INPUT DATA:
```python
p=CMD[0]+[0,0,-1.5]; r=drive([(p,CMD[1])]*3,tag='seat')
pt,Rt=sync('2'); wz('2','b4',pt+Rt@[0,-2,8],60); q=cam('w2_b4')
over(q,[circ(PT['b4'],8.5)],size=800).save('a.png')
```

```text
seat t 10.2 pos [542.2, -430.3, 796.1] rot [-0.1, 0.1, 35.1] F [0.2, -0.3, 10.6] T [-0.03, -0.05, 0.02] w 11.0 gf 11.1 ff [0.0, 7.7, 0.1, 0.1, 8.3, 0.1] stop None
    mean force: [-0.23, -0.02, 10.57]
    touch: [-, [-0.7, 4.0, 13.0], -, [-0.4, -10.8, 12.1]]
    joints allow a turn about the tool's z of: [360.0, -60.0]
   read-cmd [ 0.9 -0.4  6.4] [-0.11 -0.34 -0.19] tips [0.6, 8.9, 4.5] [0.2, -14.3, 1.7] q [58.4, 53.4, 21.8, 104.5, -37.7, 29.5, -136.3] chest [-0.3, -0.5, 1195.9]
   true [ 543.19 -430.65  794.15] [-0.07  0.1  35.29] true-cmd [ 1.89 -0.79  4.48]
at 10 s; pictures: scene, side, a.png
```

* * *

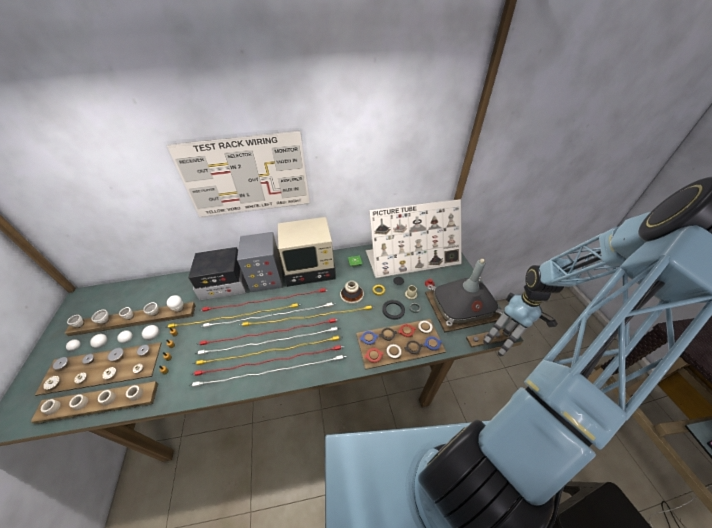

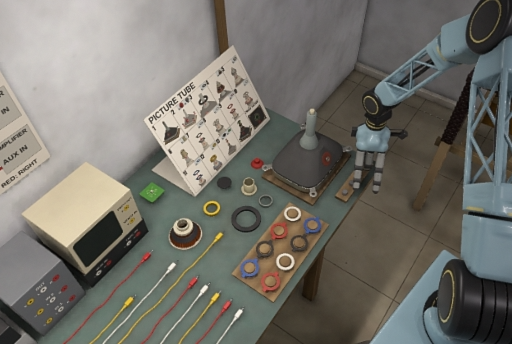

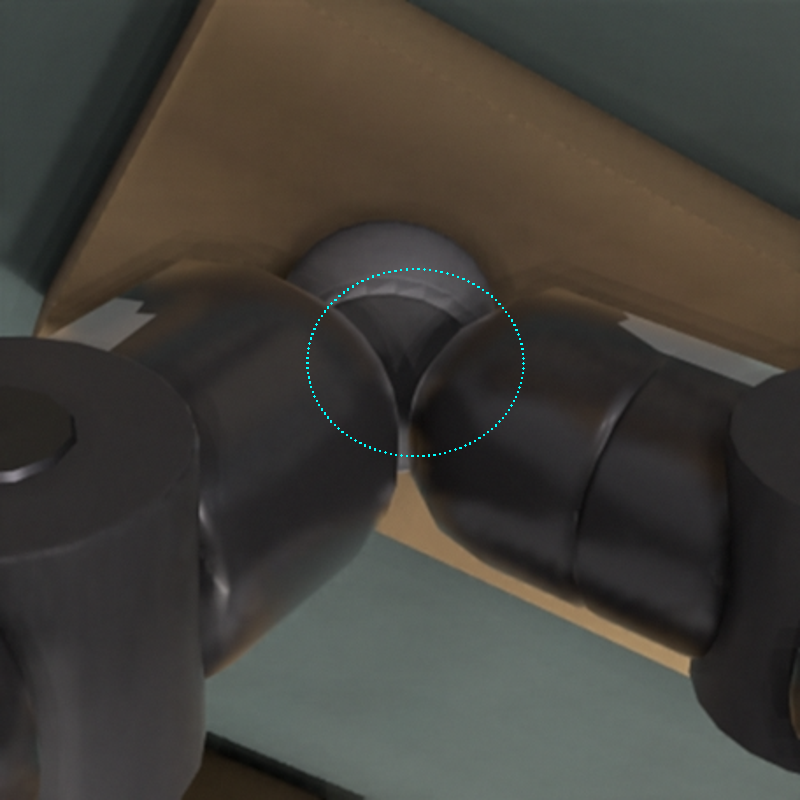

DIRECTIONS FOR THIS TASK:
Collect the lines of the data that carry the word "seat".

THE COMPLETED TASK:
p=CMD[0]+[0,0,-1.5]; r=drive([(p,CMD[1])]*3,tag='seat')
seat t 10.2 pos [542.2, -430.3, 796.1] rot [-0.1, 0.1, 35.1] F [0.2, -0.3, 10.6] T [-0.03, -0.05, 0.02] w 11.0 gf 11.1 ff [0.0, 7.7, 0.1, 0.1, 8.3, 0.1] stop None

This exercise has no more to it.